Wow. This is terrifying. I wonder why just the amateur beekeepers in France have trouble. And this is just what our already-fragile bee situation needs.
posted by persona au gratin at 1:40 AM on March 6, 2017


Tom Petty, surely.
posted by schoolgirl report at 4:08 AM on March 6, 2017 [3 favorites]


And just as I'm clicking out of the thread my brain gets the Tom Petty reference. Great, now I have to come back in and favorite it.
posted by Molesome at 4:23 AM on March 6, 2017


I loved visiting Japan. I loved visiting when the hornets were not out in force. I still do not understand why people in the most heavily infested regions are not issued flamethrowers upon reaching the age of majority.
posted by Hactar at 8:28 AM on March 6, 2017 [2 favorites]


These hot bee balls – they vibrate?
posted by Kabanos at 12:04 PM on March 6, 2017 [1 favorite]


I have mentioned this before but on January 1, 2015, I woke up to find a Japanese hornet in the room I was sleeping in. I woke up my wife and kids to get them out of the room and then returned to open a window and coax the thing out (dealing with insects is one of the things I'm responsible for in our family's division of labour).

I was too rushed to take a picture of it but it was huge. I learned about how Japanese bees deal with these things during breakfast that morning when I was reading the Wikipedia page on Japanese hornets. It was somewhat relieving to know that I had not had a brush with death that morning, just a brush with a lot of pain.
posted by any portmanteau in a storm at 12:12 PM on March 6, 2017


Thanks, that's literally one of my worst nightmares. (One that I've lived out with a yellowjacket before, so I can already imagine how much worse it'd be with a Japanese hornet or a tarantula hawk or something.)
posted by tobascodagama at 12:22 PM on March 6, 2017


Whoa! Such a low lethal temp. I've a wasp nest under the gas cap cover. Hmm. I also have an extension cord and a hair dryer.
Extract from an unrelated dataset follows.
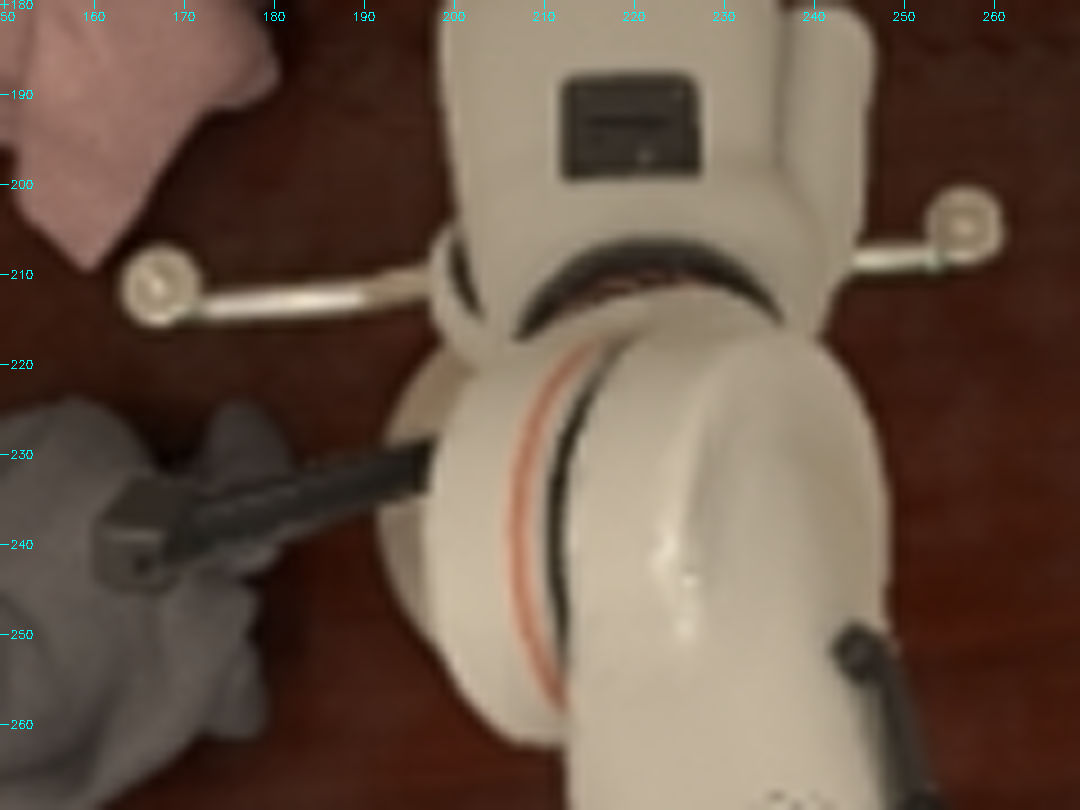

That's not such a low lethal temp. I mean, humans wouldn't survive long under those conditions either. Organ failure kicks in in humans around 40C. We thermoregulate by sweating and I don't think there's a lot of evaporation going on inside a bee-ball. A chart on this questionably scientific page suggests that an hour at 46F would probably kill most humans in high humidity.